With convenient parking at both ends, it was as simple and enjoyable as any two miles spent along the AT.  And the lookouts were spectacular, particularly the one named for Bob Fisher, a longtime trail volunteer.  From atop the rocks, a panorama for miles with hardly a cloud in the sky.  In the Berks County valley below, red and white barns and old farmhouses were scattered across landscape.    
One imagined what Indians might have seen from this vista when the first settlers made their way to this region a few hundred years ago.

On the way in and way out, we drove through the little town of Pine Grove.  Tom noted that we’re fortunate as section hikers to see the back roads of Pennsylvania as we go to and from the Trail.  Surely the thru-hikers make better time, but they do often miss seeing what lies beyond. The story of the nation is found along the byways. The picturesque farms--sometimes both perfectly dilapidated and charmingly rustic-- the cluttered antique stores, and the small clusters of company houses built to support a long-forgotten mine or mill.  All these things are out there, and sometimes you find them only when in search of something else.

Our make-up hike complete--we have just a few more hikes to go in this beautiful place called Penn's Woods.

Tuesday, May 15, 2018

Delps Trail to Wind Gap

10.6 Miles
April 22, 2018
Tom, Shannon, Wyatt and Mike

Our first hike of 2018, the day before my 44th birthday, and the weather couldn’t have been better.  Everything was nearly perfect.  Well, except for the rocks. But we’ll get to that later.

Tom, Mona, Shannon and Wyatt arrived on Friday evening, and Hillary joined us for a dinner at Macaroni Grill.  It was fun to catch up over a good meal before we said goodbye to Hillary and headed up 78 to a hotel for the evening.

We decided to hike from the Delps Trail intersection with the AT to Wind Gap, so that the next segments could include one overnight hike and then the final hike to the Delaware Water Gap.   With this plan in place, getting to the trailhead required that we do a three-quarter mile hike from a Game Commission parking lot---which was not not clearly marked or easily found.  From the parking lot up to the trail was, easily, a 500-800 foot ascent in less than a mile.  

After much effort, we reached the A.T.  Our elation was somewhat dampened, however, a short while later when we came upon a road.  Yes, it was the kind of road that cars travel on.  Had we known of the road, it would have negated the need to hike up the side of the mountain.
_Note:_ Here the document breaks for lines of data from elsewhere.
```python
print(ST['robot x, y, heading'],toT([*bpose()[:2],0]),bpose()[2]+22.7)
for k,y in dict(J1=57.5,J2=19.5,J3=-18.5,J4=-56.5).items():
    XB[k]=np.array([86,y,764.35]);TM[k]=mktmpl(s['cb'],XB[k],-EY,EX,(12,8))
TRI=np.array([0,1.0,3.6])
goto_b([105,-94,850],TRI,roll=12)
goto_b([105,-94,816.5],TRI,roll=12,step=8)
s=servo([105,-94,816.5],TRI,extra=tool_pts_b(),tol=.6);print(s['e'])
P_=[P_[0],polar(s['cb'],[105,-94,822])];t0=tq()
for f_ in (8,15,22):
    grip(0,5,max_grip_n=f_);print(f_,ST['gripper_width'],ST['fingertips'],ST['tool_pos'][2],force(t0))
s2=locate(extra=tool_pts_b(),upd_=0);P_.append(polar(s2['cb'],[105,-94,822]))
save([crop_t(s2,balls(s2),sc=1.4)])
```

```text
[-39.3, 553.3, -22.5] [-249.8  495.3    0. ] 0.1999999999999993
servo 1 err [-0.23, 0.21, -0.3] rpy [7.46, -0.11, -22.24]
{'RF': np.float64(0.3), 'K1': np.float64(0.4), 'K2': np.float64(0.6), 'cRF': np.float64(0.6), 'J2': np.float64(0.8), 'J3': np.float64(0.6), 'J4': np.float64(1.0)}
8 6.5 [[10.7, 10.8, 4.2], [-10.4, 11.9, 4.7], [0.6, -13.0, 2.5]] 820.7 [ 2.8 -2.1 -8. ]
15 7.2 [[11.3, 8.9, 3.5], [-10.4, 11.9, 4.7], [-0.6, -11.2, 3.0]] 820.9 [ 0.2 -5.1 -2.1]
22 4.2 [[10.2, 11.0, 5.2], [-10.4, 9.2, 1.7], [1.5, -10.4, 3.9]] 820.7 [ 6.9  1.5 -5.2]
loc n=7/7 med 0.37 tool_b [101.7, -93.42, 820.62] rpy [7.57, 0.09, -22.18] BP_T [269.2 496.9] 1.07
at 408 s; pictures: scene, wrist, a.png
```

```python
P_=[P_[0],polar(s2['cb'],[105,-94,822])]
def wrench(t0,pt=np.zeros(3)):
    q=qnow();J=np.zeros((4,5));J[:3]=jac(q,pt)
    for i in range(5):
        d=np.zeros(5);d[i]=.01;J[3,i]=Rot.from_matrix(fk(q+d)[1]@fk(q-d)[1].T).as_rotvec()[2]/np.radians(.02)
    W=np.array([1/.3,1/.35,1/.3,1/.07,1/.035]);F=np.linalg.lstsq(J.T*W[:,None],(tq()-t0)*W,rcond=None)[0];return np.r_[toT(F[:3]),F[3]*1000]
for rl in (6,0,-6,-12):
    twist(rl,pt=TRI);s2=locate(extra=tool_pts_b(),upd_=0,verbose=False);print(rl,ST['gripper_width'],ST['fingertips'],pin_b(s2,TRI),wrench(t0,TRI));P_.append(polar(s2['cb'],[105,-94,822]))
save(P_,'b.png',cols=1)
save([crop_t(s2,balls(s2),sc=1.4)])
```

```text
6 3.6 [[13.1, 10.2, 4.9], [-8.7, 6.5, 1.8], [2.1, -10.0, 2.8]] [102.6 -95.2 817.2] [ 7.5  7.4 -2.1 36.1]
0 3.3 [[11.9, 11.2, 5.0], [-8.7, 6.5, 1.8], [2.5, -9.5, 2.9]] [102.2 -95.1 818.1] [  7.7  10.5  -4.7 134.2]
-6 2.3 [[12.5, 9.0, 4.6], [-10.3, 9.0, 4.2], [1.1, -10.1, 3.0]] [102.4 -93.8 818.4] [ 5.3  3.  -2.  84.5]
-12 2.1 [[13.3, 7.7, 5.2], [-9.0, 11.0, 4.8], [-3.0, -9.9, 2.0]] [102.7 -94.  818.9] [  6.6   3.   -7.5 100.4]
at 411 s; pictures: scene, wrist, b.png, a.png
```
They say success has many fathers, but the guy who incorrectly reads the map is all alone in taking the blame!  So, I accepted the blame for adding an unnecessary mile to the hike, and my fellow travelers were more than understanding.  They are a forgiving group of friends!

The weather was beautiful, and the 10+ miles were mostly level---but don't mistake level for smooth. It is not a smooth section.  Had the surface of the trail been more like the running track at the local high school, we could have kept a nice pace and enjoyed more of the scenery.  Instead, long stretches were rocky with a few large boulders to climb over along the way.  All of this slowed us down. 

About half-way through we stopped for lunch.  Thank God for Wawa.  There is nothing quite like Wawa hoagie and one of the best parts of hiking in that part of Pennsylvania are the proximity of Wawa stores.

As we got closer to Wind Gap, two scenic overlooks offered sweeping views of the valley below and the Poconos beyon.  Without much forest canopy cover in place, the woods were bright and sunlight streamed down through the trees. Tom pulled a large bark mushroom off a tree trunk and carved our names and the date into it. You can find out more about Polypores here:

It was a full day on the trail, and thankfully Mona was waiting for us after the steep descent into Wind Gap.  The hiking boots quickly came off, and we nursed our sore feet on the long ride home. 

Getting close to New Jersey—just a few more hikes to go!